The document is one of a group of four letters issued last week by DOL Wage and Hour Division Administrator Andrew Rogers. Rogers said the FLSA’s executive, administrative and professional overtime exemption applies to employees whose “primary duty” involves performance of exempt work.
Per the letter, the specialists’ primary duty continued to be the performance of exempt work, even as they occasionally took up two shifts per week on weekends as staff nurses performing nonexempt work and were paid additional hourly compensation for that work. Employers may provide additional compensation to exempt employees paid on a salary basis without violating the FLSA’s salary-basis requirement, according to the letter.
A second letter also addressed overtime pay requirements. Specifically, the employer provided a quarterly bonus program in which award amounts are determined by a formula that multiplies a percentage of the employer’s total gross compensation paid to all eligible employees during the quarter by the available bonus pool amount. The employer did not provide additional overtime pay on the bonus because it believed the bonus amount paid to each eligible employee constituted a simultaneous payment of any required overtime pay.
Rogers said that such an arrangement is compliant with the FLSA provided that the bonus amount is calculated as a percentage of total earnings as a bonus as described in DOL regulations. But the administrator noted that such bonuses must not include any amounts previously excluded from the employee’s regular rate of pay for the purposes of calculating overtime premiums.
The bonus amount received by eligible employees “must be a percentage of each employee’s total earnings — both straight-time earnings and overtime earnings — that does not dilute the overtime portion of the ratio,” Rogers added.
The two remaining letters published Thursday concern the compensability of certain off-site travel during meal periods as well as pre-shift activities and waiting time.
DOL has addressed overtime calculation issues several times since the relaunch of its opinion letter program in mid-2025. In January, the department issued letters on the role of certain performance-based bonuses and pre-shift time in overtime pay, while an October 2025 batch tackled scenarios like that of an employee working for two separate but operationally integrated businesses.
The letters are generally viewed as helpful compliance assistance tools for employers, and DOL officials — including current Acting Labor Secretary Keith Sonderling — have said as much in the past.
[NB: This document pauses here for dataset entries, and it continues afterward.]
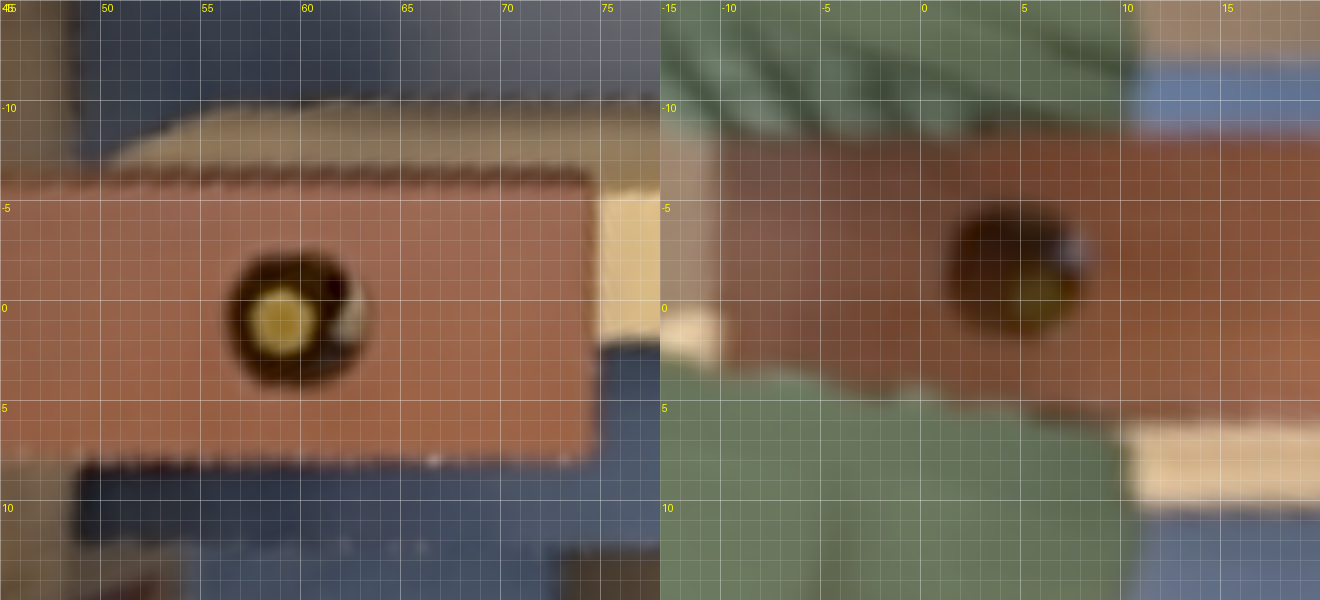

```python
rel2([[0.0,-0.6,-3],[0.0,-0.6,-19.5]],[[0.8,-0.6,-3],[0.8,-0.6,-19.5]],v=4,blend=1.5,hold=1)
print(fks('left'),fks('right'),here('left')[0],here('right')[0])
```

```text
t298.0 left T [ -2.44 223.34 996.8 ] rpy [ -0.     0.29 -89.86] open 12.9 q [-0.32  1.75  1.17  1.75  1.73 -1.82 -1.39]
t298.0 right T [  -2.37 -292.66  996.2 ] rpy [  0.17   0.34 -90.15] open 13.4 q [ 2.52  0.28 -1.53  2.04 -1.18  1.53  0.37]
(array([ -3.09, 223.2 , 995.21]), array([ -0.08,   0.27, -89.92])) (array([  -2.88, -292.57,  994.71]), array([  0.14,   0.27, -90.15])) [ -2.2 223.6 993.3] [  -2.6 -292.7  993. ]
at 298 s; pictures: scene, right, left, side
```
Thursday’s documents also constitute a follow up to DOL’s recent decision to rescind the overtime final rule issued by the Biden administration in 2024.
DOL’s opinion letter program is open to parties beyond employers, however, and anyone from employees to labor unions to HR professionals themselves can submit an opinion letter request. Attorneys previously told HR Dive that such requests should outline a specific, factual scenario with a detailed explanation of the employer’s assumptions about the law or regulations at issue without including sensitive information the employer does not want revealed.